Though the present invention has been explained on the basis of the concrete embodiments, the present invention is not limited to these embodiments. In the above embodiments the present invention is applied to an internal combustion engine of a longitudinally installed type; however, it is also possible to apply the present invention to an internal combustion engine of a transversely installed type where the direction of a crank shaft is in parallel with the vehicle width direction, for example. In this case also, beams and deformation-preventing ribs are formed along the front-rear direction of the vehicle as in the case of the above-mentioned embodiments.

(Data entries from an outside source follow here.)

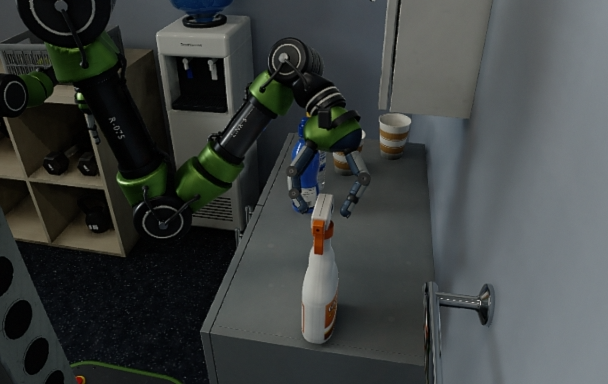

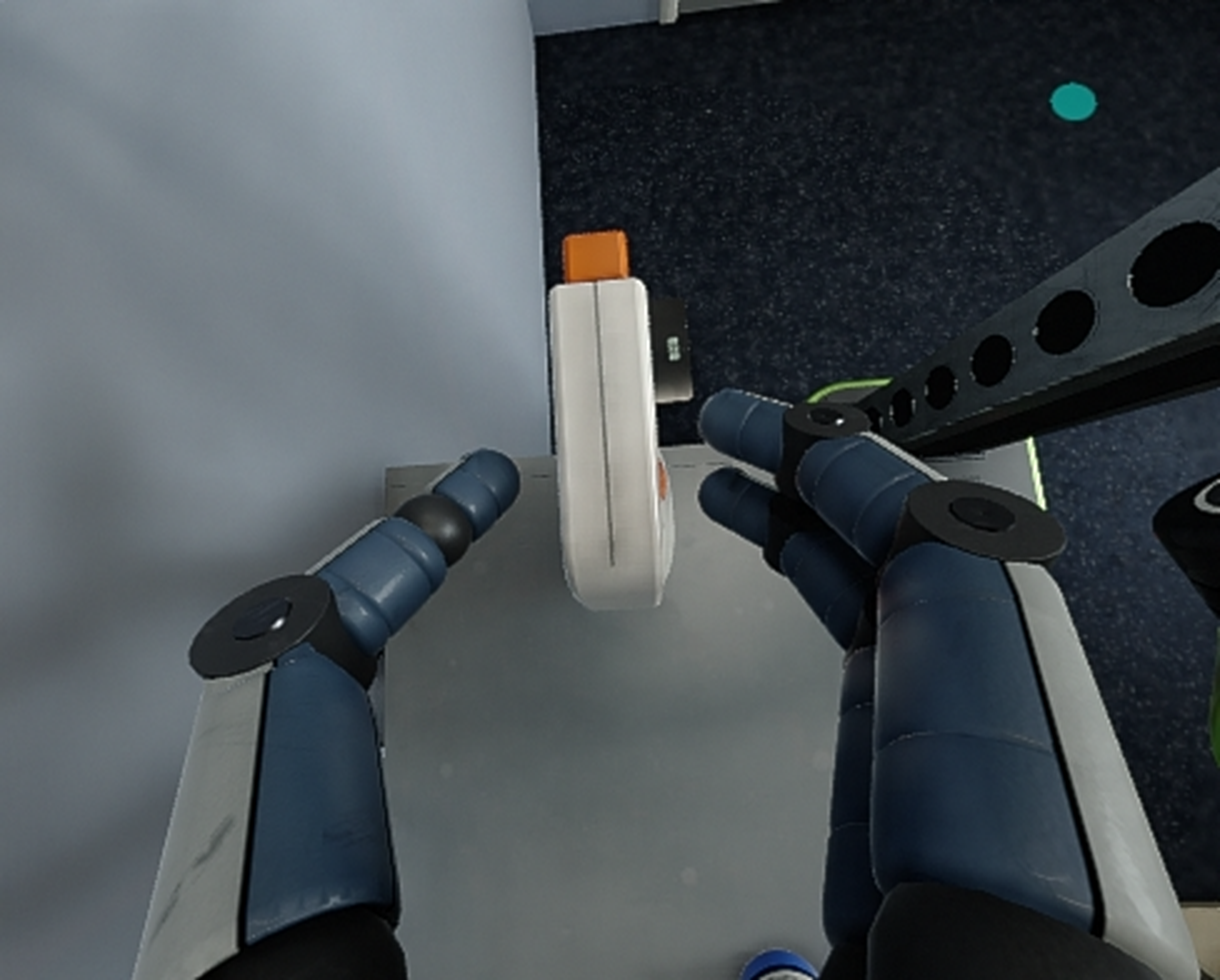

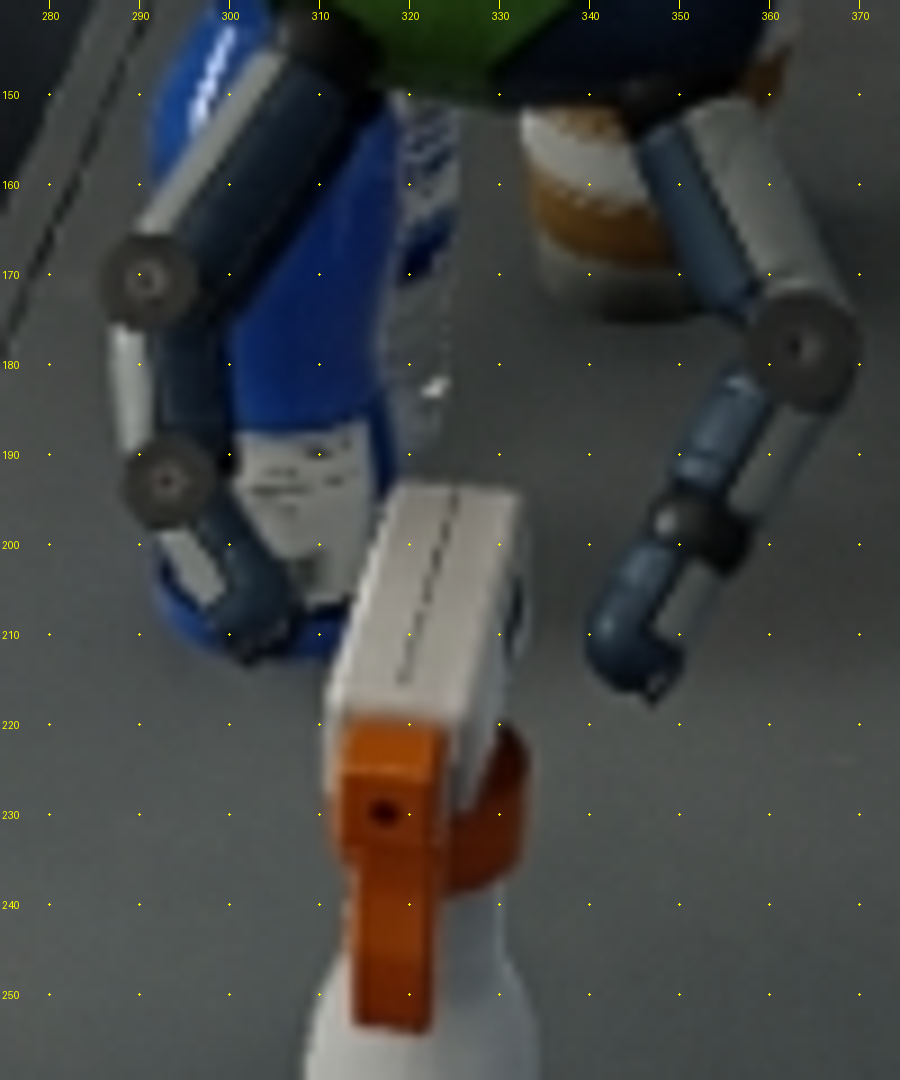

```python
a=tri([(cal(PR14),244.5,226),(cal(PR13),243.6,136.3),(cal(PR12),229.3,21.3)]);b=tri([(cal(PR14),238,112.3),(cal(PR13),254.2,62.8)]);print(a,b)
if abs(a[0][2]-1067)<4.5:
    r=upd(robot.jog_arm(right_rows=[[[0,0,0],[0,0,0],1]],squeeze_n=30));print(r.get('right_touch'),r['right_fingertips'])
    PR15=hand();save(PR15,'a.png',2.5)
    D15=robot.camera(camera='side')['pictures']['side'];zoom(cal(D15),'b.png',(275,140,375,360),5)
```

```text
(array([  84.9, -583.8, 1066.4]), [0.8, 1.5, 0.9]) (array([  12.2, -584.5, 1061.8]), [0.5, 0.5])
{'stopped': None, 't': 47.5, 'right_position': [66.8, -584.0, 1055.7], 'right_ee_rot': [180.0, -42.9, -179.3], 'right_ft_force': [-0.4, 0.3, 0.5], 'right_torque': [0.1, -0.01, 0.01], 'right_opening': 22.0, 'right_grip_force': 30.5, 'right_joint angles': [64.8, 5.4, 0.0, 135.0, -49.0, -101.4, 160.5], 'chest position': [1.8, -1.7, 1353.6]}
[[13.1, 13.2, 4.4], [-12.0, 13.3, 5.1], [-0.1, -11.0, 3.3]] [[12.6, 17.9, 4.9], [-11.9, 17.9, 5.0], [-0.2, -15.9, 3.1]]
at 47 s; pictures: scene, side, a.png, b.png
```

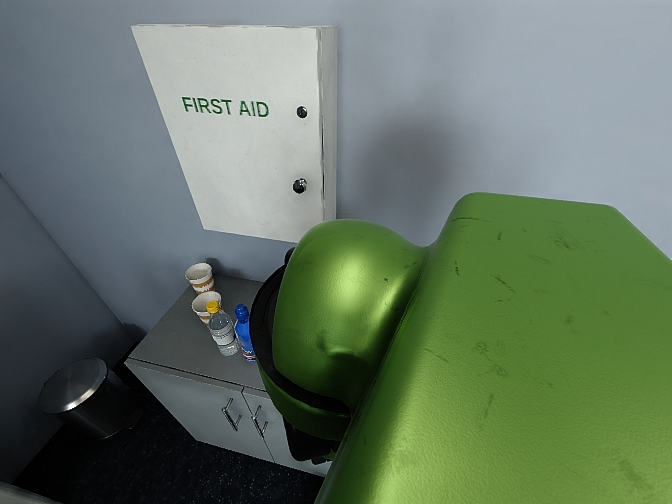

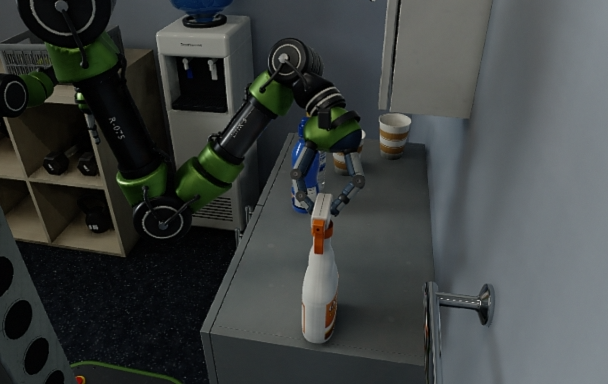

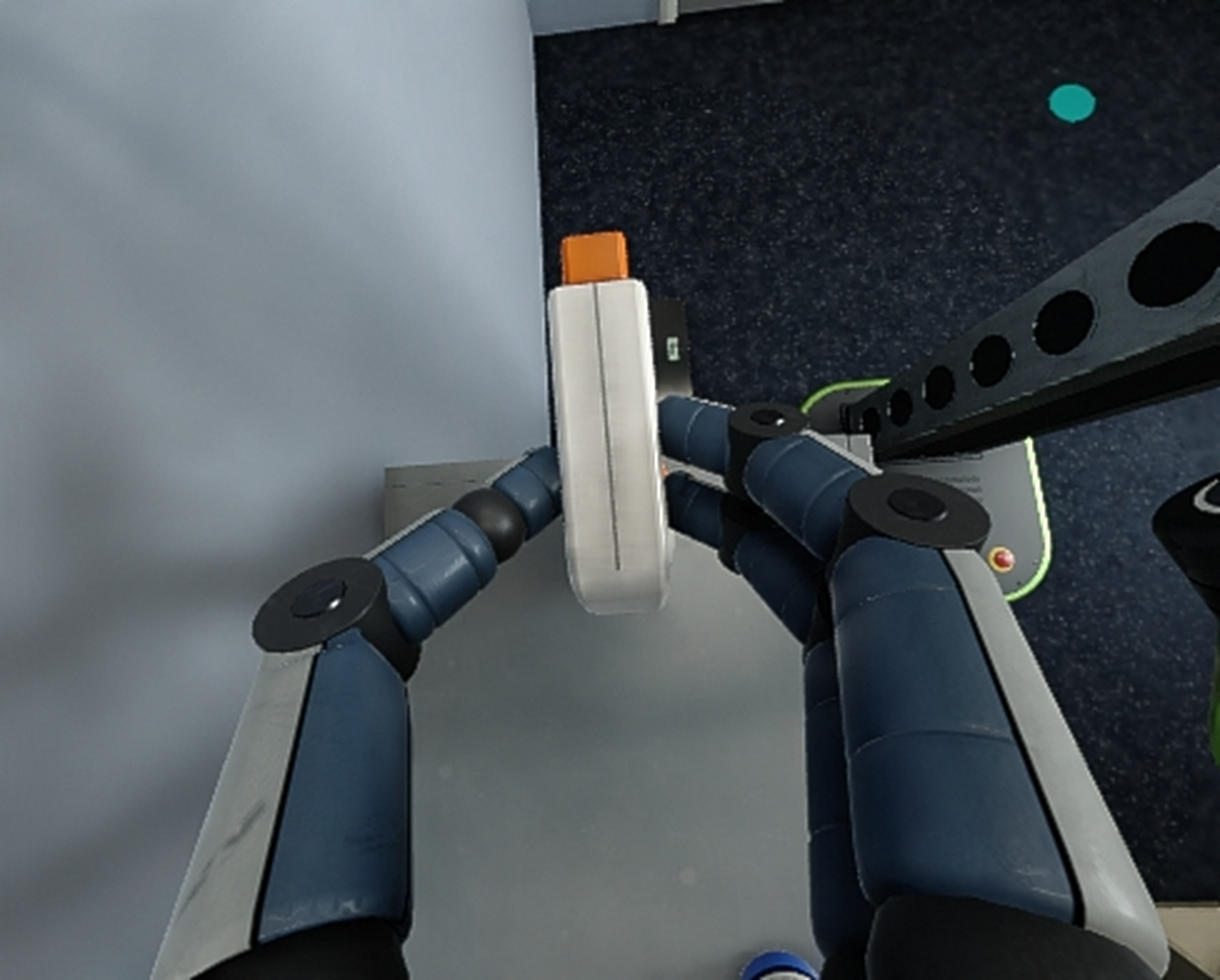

Furthermore, it is also possible to dispose a pair of a beam and a deformation-preventing rib at one position or three or more positions, though the pair in the first embodiment and the like is disposed at two positions.

Claims

1. An oil pan for an internal combustion engine of a vehicle and for storing an engine oil thereof, comprising:

an upper oil pan fixed to an engine body, the upper oil pan being formed of a metallic material;

a lower oil pan formed of a synthetic resin material, the lower oil pan having a bottom part and a peripheral part surrounding the bottom part, the peripheral part being sealingly fixed on a lower side of the upper oil pan;

first and second strength members that are beams fixed to the upper oil pan, the beams being formed integral with the upper oil pan, extending in a front-rear direction of the vehicle, and being disposed to have an interval therebetween in a width direction of the vehicle; and

first and second ribs that extend in the front-rear direction of the vehicle, the first and second ribs being disposed to have an interval therebetween in the width direction of the vehicle, the first and second ribs being provided in an interior of the lower oil pan and beneath the beams to have a gap between opposite surfaces of the ribs and the beams so that the ribs are brought into contact with the beams to close the gap when external force which deforms the bottom part of the lower oil pan in the front-rear direction of the vehicle acts on the bottom part of the lower oil pan, thereby preventing the bottom part of the lower oil pan from further deforming in the front-rear direction of the vehicle,

wherein each beam is shaped such that its bottom edge protrudes downwardly while each rib is shaped such that its top edge is so downwardly cut away as to accept the protruding shape of the respective beam.

2. An oil pan for an internal combustion engine, as claimed in claim 1, wherein an oil strainer is disposed inside a space defined between the beams and between the first and second ribs.

3. An oil pan for an internal combustion engine, as claimed in claim 1, wherein an inclined region formed inclining with respect to a horizontal plane is provided respectively on the opposite surfaces of the beams and the ribs.

4. An oil pan for an internal combustion engine, as claimed in claim 1, wherein, in the state of not receiving the external force which deforms the bottom part of the lower oil pan in the front-rear direction of the vehicle, the gap between the opposite surfaces of the beams and the ribs is configured to allow a flow of the engine oil therethrough.

5. An oil pan for an internal combustion engine, as claimed in claim 1, wherein each beam and each respective rib are formed having uneven regions at their opposite surfaces, for preventing both the beam and the rib from sliding along the front-rear direction of the vehicle when the rib is brought into contact with the beam.

6. An oil pan for an internal combustion engine, as claimed in claim 1, wherein the lower oil pan is provided with an outside projection extending in the front-rear direction of the vehicle, at a position beneath the ribs.

7. An oil pan for an internal combustion engine, as claimed in claim 1, wherein the beams are substantially parallel with respect to one another, and

wherein the first and second ribs are substantially parallel with respect to one another and with respect to the beams.